You’re jealous of everything
Him going on a trip, hanging out with friends, or just spending any time away from you. You know if jealousy is in your blood, and if it’s not, but suddenly you’re feeling it all the time, you’re with the wrong person. Again, when you know your relationship is no good, every little thing feels like a threat to it. So, when the two of you are apart, you worry that he may cheat, or even that he just might realize he doesn’t miss you.
You’re being cruel in a way you said you never would be. Yelling, cursing and manipulating just shouldn’t happen in a relationship. If that is happening, then the person you are with taps into your reserves of hate. Yes—hate. You have to feel some of it to go out of your way to hurt somebody.
You’re trying to prove yourself
You feel you need to prove yourself to him. You’re running twice as many miles a day to prove you’re athletic. You’re working overtime nightly to prove you have ambition. You’re slowly killing yourself, to show him you’re of value. But, when you’re with the right person, you don’t feel the need to prove yourself. Whether you’re the CEO of a huge company, or unemployed, they see how you are unique and valuable. They see your value, beneath the material or surface things.

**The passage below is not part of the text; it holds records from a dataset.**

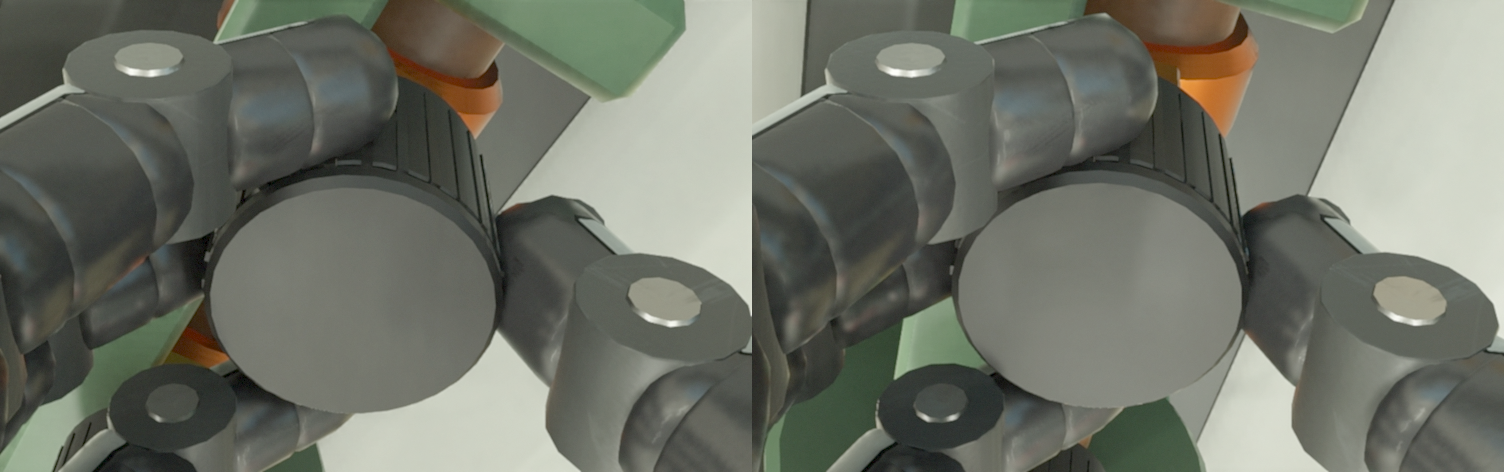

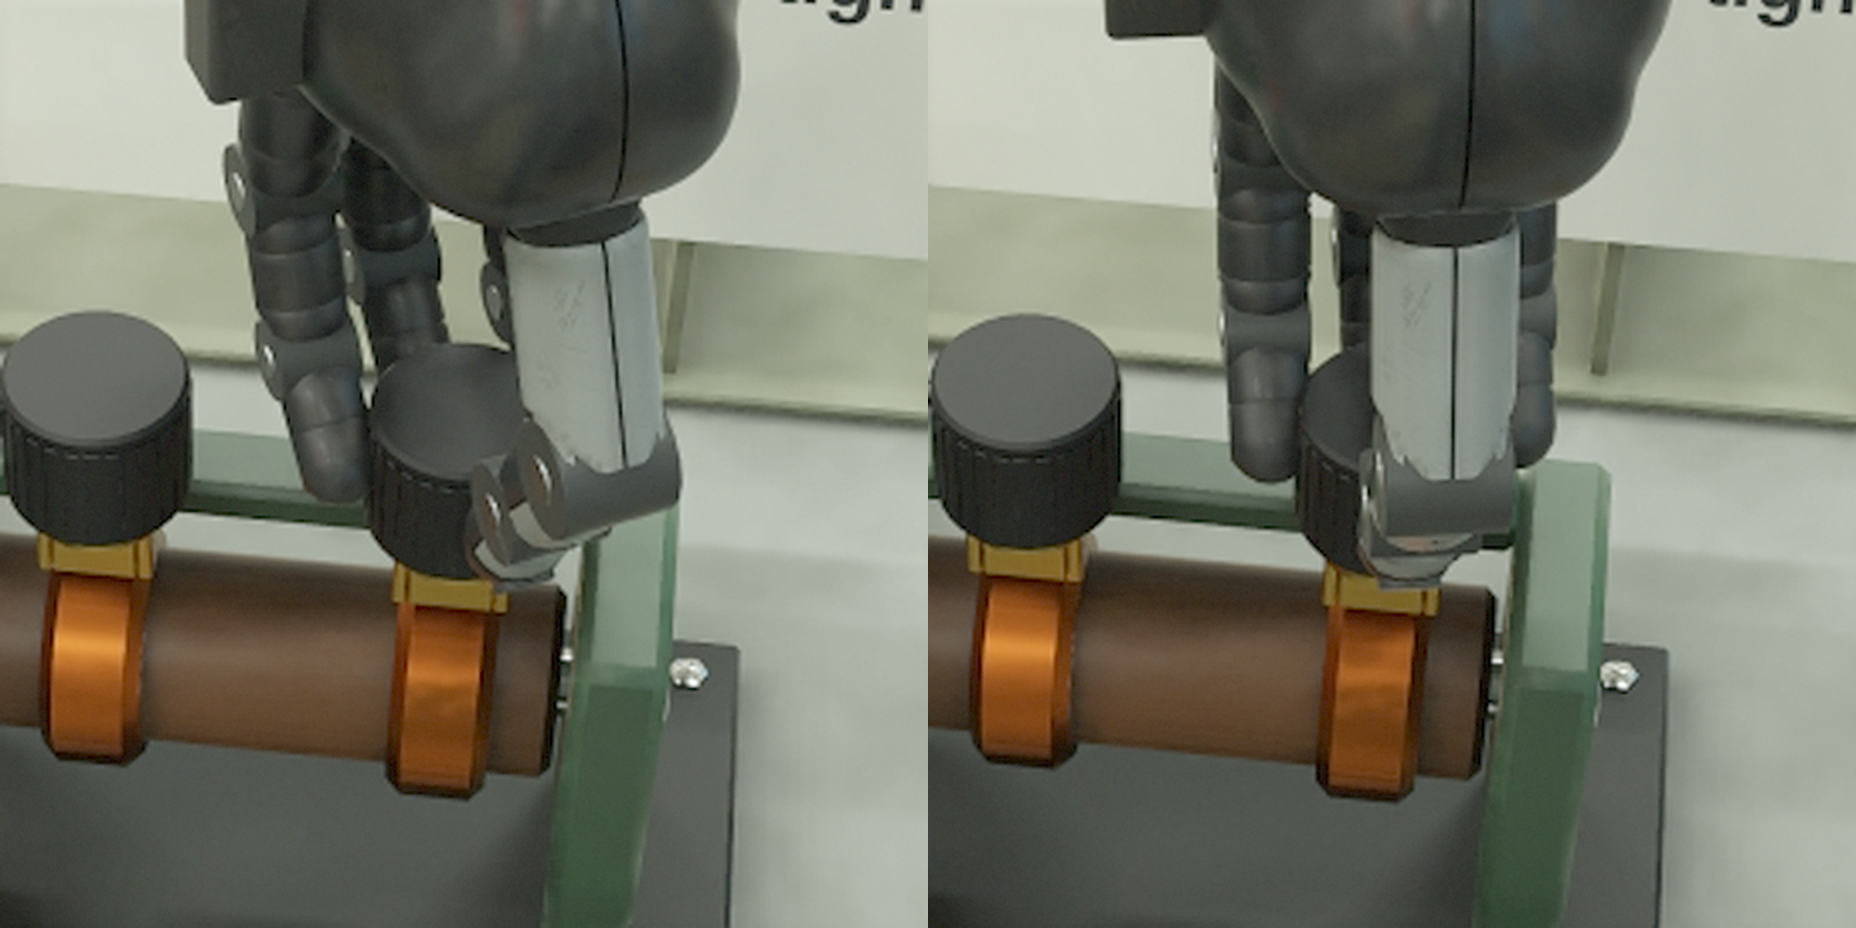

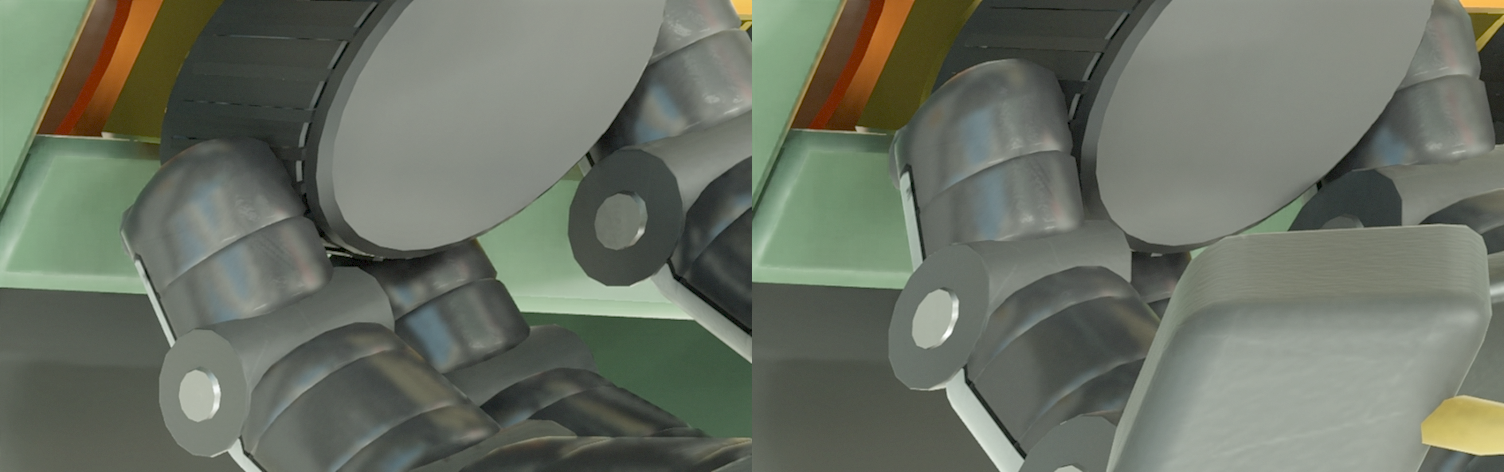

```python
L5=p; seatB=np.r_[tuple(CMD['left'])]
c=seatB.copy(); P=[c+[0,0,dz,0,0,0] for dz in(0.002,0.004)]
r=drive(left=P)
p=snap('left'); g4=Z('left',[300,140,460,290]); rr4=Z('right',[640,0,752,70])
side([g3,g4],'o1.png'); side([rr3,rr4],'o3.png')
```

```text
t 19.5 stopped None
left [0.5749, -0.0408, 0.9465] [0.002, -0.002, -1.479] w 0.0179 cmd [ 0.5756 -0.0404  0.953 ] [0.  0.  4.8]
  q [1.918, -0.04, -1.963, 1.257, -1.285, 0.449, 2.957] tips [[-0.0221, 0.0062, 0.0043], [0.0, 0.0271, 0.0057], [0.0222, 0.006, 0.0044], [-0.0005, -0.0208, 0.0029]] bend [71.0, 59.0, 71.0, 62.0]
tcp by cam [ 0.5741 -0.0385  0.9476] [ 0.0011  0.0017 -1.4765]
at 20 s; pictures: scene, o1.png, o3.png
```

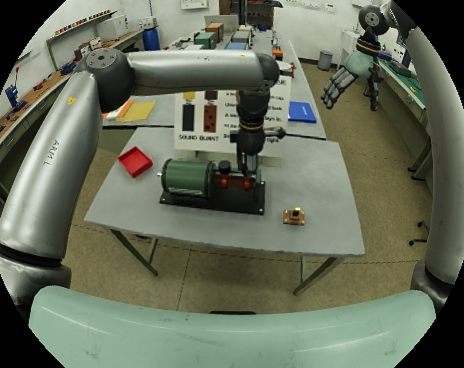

You’re hanging out with friends he doesn’t like, and telling him you’re going to see somebody else. You’re going to a party where your ex will be, and telling your partner you’re going to a work function. You’re either doing this because your partner is highly controlling and you have to lie in order to get to do anything, or you’re doing it because you’re resentful of your partner, and lying to him lets you get a jab at him. Either way, it’s not healthy behavior.
You’re trying to “one up” him
Love should never feel like a competition. Because as soon as it is, that means you are trying to make your partner feel smaller than you. But really, all you and your partner should ever be doing is making the other person feel good about him or herself. A relationship should not be a power struggle. Nobody should be trying to get on top of the other. You should be working every day, to make one another feel on top of the world.
You’re having self-defeatist thoughts
“The odds are against me. Statistics say I won’t succeed. There are thousands of other people that want this job too.” While those thoughts are true, when you’re with the right person, for some reason you just don’t think them. You ignore the odds, the statistics, and the “reality.” When you’re with the right person, you start to believe in miracles. But when you’re with the wrong person, whether it’s because they speak negatively to you, or they drain you, all you start to see is the fact that the odds are against you.